Ada dua hadits Nabi yang runutan peristiwanya hampir sama dan menunjukkan betapa cinta dan perhatian Nabi Muhammad saw. kepada anak-anak begitu besar dan mendalam.
Pertama :
Saat berjamaah bersama para sahabat, Rasulullah mempercepat dua rakaat terakhir. Melihat kejadian ini, para sahabat heran lalu seusai shalat mereka bertanya pada Rasulullah.
Seorang saabat kemudian bertanya,”Apa yang terjadi ya Rasul sampai engkau mempersingkat dua rakaat terakhir?”
Rasulullah kemudian menjawab,”Tidakkah kalian mendengar suara tangisan anak-anak?”
Pada peristiwa kedua, kali ini beliau memanjangkan sujudnya.
Seorang sahabat kemudian berkata,”Kali ini anda memanjangkan sujudmu ya Rasul. Apa yang terjadi? Apakah engkau menerima wahyu?”
Rasulullah kemudian menjawab,”Tidak. Hanya saja putraku tadi menaiki pundakku. Aku enggan bangun (dari sujud) sebelum ia puas bermain.”
Demikian dua peristiwa diantara banyak kejadian menyangkut contoh teladan Nabi SAW tentang cinta dan perhatian pada anak-anak.

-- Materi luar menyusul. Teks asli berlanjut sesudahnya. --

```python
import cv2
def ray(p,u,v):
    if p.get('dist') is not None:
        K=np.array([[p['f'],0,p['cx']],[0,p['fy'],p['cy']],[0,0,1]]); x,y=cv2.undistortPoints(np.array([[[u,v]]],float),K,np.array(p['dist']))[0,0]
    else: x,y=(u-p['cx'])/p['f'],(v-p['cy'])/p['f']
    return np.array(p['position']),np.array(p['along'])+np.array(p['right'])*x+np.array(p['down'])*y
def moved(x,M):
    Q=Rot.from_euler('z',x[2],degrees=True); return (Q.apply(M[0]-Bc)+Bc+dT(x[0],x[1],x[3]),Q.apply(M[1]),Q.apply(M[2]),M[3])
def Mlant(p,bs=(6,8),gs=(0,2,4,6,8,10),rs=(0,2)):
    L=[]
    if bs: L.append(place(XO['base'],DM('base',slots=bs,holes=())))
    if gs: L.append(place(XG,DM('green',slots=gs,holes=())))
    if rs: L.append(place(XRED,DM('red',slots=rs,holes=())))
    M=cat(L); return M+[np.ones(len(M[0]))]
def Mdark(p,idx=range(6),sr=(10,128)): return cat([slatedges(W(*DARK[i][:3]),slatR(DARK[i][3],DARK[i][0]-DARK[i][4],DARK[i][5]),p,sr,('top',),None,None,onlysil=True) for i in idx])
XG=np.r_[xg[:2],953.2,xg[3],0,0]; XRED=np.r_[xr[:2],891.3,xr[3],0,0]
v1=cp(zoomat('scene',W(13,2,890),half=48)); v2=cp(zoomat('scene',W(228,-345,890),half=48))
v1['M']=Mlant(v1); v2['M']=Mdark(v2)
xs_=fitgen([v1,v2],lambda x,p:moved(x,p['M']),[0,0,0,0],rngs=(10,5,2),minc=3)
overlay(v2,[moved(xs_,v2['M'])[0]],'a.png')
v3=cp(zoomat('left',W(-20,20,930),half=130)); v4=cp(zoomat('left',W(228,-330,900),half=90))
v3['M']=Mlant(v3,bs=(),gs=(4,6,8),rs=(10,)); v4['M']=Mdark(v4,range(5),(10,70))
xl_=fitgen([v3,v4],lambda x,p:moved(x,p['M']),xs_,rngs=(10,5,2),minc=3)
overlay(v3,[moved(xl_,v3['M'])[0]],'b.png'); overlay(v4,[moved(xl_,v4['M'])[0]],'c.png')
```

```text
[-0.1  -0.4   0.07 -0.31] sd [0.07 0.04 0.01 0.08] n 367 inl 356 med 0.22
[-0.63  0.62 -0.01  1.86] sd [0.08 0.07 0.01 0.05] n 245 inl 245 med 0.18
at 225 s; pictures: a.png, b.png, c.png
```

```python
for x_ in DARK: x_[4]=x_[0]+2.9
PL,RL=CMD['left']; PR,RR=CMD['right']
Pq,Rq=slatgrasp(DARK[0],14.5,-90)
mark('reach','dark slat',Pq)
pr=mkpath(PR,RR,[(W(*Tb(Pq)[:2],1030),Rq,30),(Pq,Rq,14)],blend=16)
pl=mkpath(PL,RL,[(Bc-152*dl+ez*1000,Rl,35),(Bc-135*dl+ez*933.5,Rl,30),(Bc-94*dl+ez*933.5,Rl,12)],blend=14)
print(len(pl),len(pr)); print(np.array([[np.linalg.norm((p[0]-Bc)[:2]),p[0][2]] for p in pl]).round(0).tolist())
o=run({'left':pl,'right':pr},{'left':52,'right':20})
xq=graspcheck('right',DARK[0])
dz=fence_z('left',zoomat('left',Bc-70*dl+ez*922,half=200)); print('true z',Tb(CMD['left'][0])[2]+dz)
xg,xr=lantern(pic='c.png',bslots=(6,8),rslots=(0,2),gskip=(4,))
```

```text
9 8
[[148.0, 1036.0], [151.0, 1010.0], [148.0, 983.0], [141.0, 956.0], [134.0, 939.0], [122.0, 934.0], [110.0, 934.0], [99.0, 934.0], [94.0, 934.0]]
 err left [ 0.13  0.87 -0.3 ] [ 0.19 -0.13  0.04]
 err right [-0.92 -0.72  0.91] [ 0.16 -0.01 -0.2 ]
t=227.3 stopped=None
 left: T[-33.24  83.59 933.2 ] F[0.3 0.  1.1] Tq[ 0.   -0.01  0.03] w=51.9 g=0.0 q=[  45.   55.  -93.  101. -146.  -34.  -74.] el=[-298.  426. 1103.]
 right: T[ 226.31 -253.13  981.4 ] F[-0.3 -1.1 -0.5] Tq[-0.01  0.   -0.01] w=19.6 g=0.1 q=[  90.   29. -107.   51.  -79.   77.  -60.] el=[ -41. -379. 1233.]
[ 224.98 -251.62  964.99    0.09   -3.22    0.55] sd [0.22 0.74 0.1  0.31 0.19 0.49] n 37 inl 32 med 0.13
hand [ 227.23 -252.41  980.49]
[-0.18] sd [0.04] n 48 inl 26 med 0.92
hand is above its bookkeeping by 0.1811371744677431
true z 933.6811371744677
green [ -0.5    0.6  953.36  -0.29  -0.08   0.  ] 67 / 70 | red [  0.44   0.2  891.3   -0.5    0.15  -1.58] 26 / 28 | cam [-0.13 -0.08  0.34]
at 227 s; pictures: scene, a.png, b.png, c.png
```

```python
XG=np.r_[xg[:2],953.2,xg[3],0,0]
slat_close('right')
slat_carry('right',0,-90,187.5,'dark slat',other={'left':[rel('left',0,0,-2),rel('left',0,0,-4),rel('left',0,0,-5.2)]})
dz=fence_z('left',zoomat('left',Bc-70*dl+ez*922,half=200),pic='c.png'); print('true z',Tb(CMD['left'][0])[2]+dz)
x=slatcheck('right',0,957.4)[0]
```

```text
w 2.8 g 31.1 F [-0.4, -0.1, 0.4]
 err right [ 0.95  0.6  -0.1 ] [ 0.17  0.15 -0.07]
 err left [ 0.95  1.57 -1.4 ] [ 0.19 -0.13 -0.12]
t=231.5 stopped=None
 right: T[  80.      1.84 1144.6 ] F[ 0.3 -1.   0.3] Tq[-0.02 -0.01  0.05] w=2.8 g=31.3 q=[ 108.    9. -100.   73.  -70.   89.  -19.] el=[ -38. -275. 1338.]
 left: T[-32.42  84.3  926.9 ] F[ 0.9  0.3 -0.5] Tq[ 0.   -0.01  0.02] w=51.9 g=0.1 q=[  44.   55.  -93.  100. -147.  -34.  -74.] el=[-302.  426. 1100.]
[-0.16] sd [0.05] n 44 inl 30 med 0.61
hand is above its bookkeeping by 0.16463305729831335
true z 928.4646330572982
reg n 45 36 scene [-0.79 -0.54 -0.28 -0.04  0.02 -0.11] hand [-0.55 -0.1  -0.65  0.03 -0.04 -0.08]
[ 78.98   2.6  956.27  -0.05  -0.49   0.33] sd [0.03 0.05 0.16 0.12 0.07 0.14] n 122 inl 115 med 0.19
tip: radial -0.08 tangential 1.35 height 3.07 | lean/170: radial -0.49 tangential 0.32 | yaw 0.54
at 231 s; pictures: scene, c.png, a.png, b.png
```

Terkadang dalam dunia nyata dijumpai seorang anak yang memiliki orang tua yang kaya dan mampu secara ekonomi, tetapi meski begitu mereka tidak mendapat perhatian maksimal dan perlindungan secara psikis dari orang tuanya, sehingga si anak akhirnya melampiaskan keinginan untuk minta perhatian kepada hal-hal negatif. Ternyata bahwa harta benda dan materi berlimpah bukan jaminan anak-anak akan bahagia.
Dan kadang ada juga orang tua yang atas nama cinta memaksa dan dan mengarahkan anak agar jadi sesuai keinginan orang tuanya, membebaninya dengan beban yang tidak terjangkau oleh mereka bahkan cenderung bertentangan dengan bakat alamiahnya.
Dan dengan bangga kemudian ayah ibunya akan memamerkan kemampuan si anak kepada khalayak umum, meski saat itu si anak berada bukan pada dunianya dan bukan pada usianya.
Kita lihat saja di stasiun-stasiun televisi dalam ajang pencarian bakat menyanyi misalnya, bagaimana seorang anak yang usianya baru 5-7 tahun menyanyikan dengan cukup baik sebuah lagu dewasa yang belum atau tidak pantas ia nyanyikan, sementara si ibu atau ayahnya terharu melihat kemampuan si anak. Ironis bukan..??
Anak bukanlah kelanjutan sifat, profesi atau kepribadian ibu-bapaknya. Mencintainya adalah menumbuh kembangkan bakat dan kepribadiannya atas nama cinta.
Dunia anak adalah dunia penuh tawa riang dan dunia permainan.
Karena itu Rasulullah menekankan pentingnya bermain bersama anak.
“Siapa yang memiliki anak, hendaklah ia bermain bersamanya.”
Atau dalam hadits lain beliau bersabda:
"Siapa yangmenggembirakan hati anaknya maka ia bagaikan memerdekakan budak/hamba sahaya. Siapa yang bergurau untuk menyenangkan hatinya maka ia bagaikan menangis karena takut kepada Allah.”
Diriwayatkan dari Abu Hurairah r.a., ia berkata :
"Rasulullah saw. menjulurkan lidahnya kepada Hasan bin Ali, sehingga Hasan bisa melihat merahnya lidah beliau. Lalu Hasan pun menghampiri beliau."
Rasulullah pun mengajak Aisyah ra. berlpmba-lomba dalam dua peperangan yang diikutinya. Beliau juga menajak anak-anak perempuan tetangganya untuk bermain bersama Aisyah di ruma beliau.
Dunia anak adala dunia permainan...
Karenanya jangan rusak masa bermain anak-anak dengan mekasakan keinginan dan ego orang tua yang belum saatnya mereka rasakan.
Biarkan anak tumbuh alami sesuai usia dan dunianya.
Lantas sudahkah tersedia cukup waktu buat mereka bermain di sekolah, di taman-taman maupun di rumah-rumah kita?
Sudah tersediakah ragam permainan yang mendidik serta sesuai dengan usia mereka?